- Type of project: ₹1,00,116 for a girl’s wedding
- Location: Telangana, India
- Founder: Government of Telangana
- Chief Minister: Kalvakuntla Chandrashekhar Rao
- Established: 2 October 2014
- Budget: ₹1450 crores per year
- Status: Active

= Kalyana Lakshmi - Shaadi Mubarak =

Government scheme for the poor in Telangana, India

Kalyana Lakshmi Scheme or Shaadi Mubarak is a welfare scheme for providing financial assistance for marriages by the Government of Telangana, a novel scheme for all poor people in the state. The scheme gives an assistance of ₹1,00,116, and is aimed at preventing child marriages and support marriage expense for financially distressed families. By March 2018, the beneficiaries stood at 3,90,000.

==History==
The scheme was launched by the Government of Telangana on 2 October 2014 by Kalvakuntla Chandrashekar Rao, the Chief Minister of Telangana, providing Rs51,000 to families from scheduled castes and tribes and later to all poor families in the state.

==The scheme==
The financial assistance was increased to ₹1,00,116 on 19 March 2018 from ₹75,116. It is provided to the bride's family at the time of marriage to meet the marriage expenses.
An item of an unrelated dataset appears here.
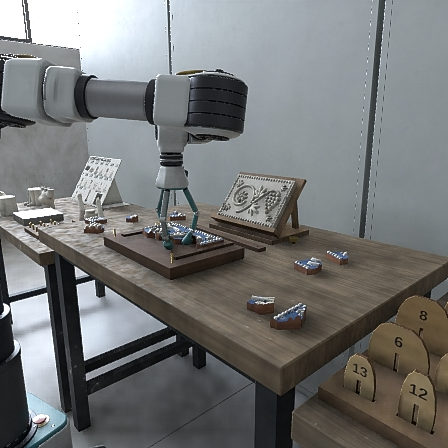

The budget allocated, ₹1450 crores, for the year 2018–19. Under Kalyana Lakshmi Scheme the budget allocated ₹1350 crores for the year 2020-21.

==Eligibility==
A Telangana resident girl, over 18 years of age, belonging to any community with a combined annual income of her parents not exceeding ₹2 lakh is eligible for the Scheme.
The unmarried girl from the SC/ST/BC/EBC category should be a Telangana resident, and their age should be above 18 at the time of their marriage.